Production-grade entity resolution needs to be incremental: processing new records as they arrive, matching them against the existing entity model, updating the graph continuously rather than in batch. This is a substantially harder engineering problem than a one-time deduplication pass. It requires blocking strategies that make pairwise comparison feasible at scale, scoring models that learn from feedback, and audit trails that let you trace why two records were or weren’t resolved together.

Lassila’s observation about enterprise data messiness points to why this is so persistent: the root cause isn’t bad data entry — it’s that the systems generating the data were never designed to coordinate on identity. Every new source integration re-opens the problem. The only durable answer is infrastructure that handles it continuously, not a cleanup pass that eventually becomes stale.

The teams I work with that have gotten this right share one characteristic: they thought about identity before they thought about the graph. They didn’t build the graph and then ask how to clean it up. They solved the identity layer first, and let that become the foundation for everything they wanted to build.

The Right Order of Operations

If you’re planning a knowledge graph project — for GraphRAG, compliance analytics, customer intelligence, or supply chain visibility — the sequence matters more than the tooling.

Build identity first. Establish how your organization will recognize when two records refer to the same entity, across all the sources you plan to ingest. Build the infrastructure to run that matching continuously as new data arrives. Make sure the output of that process — a canonical, deduplicated, linked set of entities — is what flows into your graph.

Then build the graph on top of that foundation.

The entity resolution layer isn’t the glamorous part of this work. Knowledge graph visualization is compelling. The identity pipeline underneath it is infrastructure. But it’s the infrastructure that determines whether the graph reflects the world accurately — or just reflects your data’s history of accumulated confusion.

The goal of a knowledge graph is to reliably create knowledge from data.
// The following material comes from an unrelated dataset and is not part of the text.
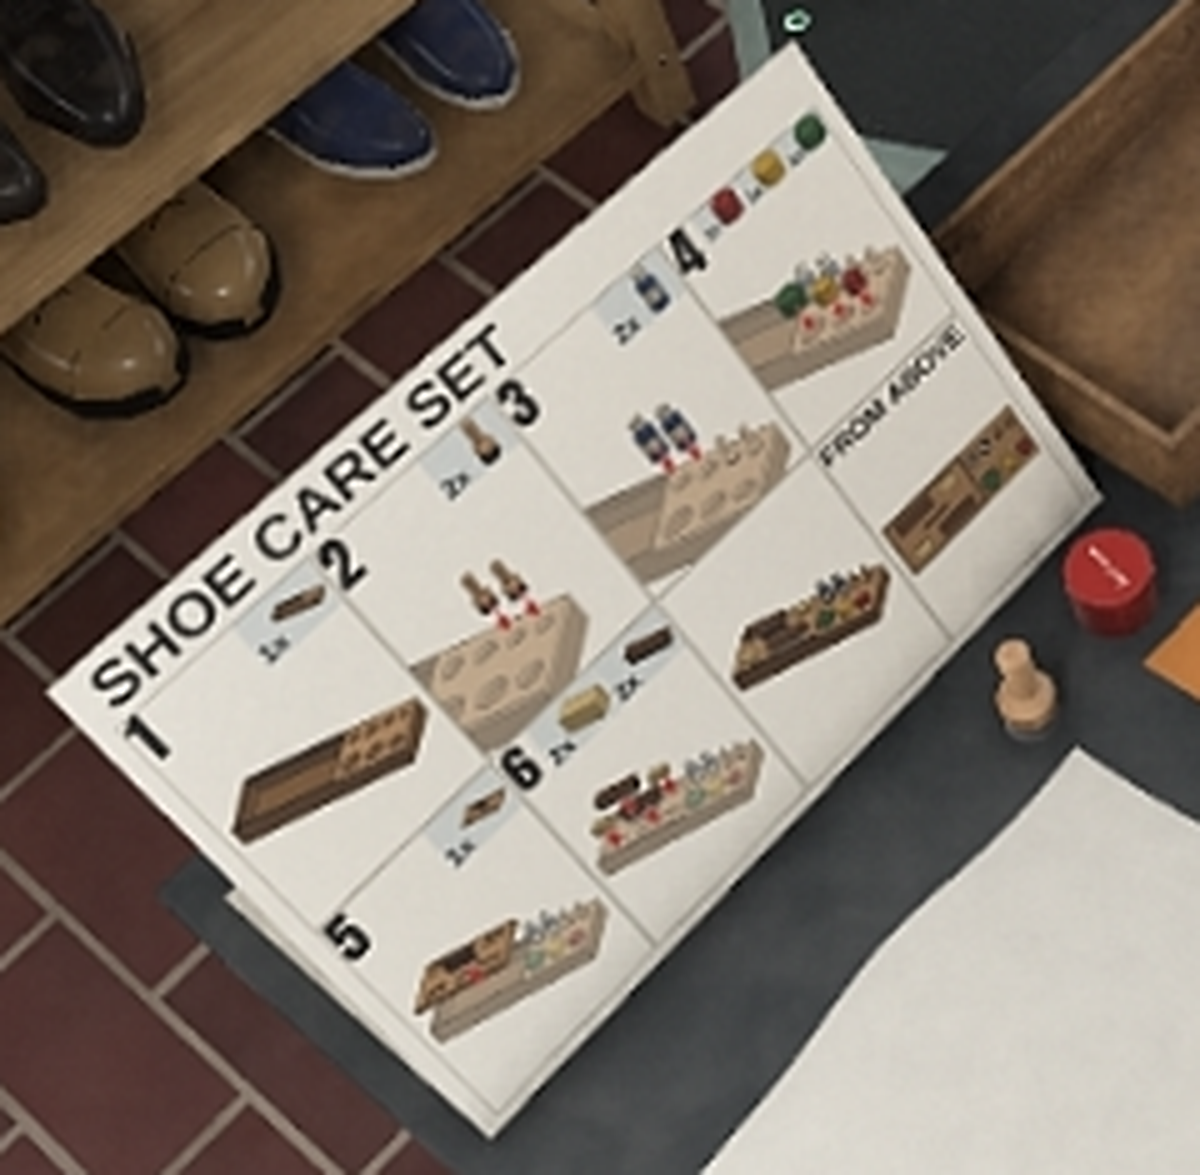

The word “reliably” is doing a lot of work in that sentence. Reliable knowledge requires resolved entities. There is no shortcut around it.

The teams that get this right will build AI systems that can actually be trusted to act. The teams that skip it will spend a long time wondering why their graph-powered AI keeps producing wrong answers — not because the model is bad, but because the ground truth it was given was never true to begin with.

What’s your experience building knowledge graphs in production? I’d love to hear where identity came up — and whether it was planned for, or discovered the hard way.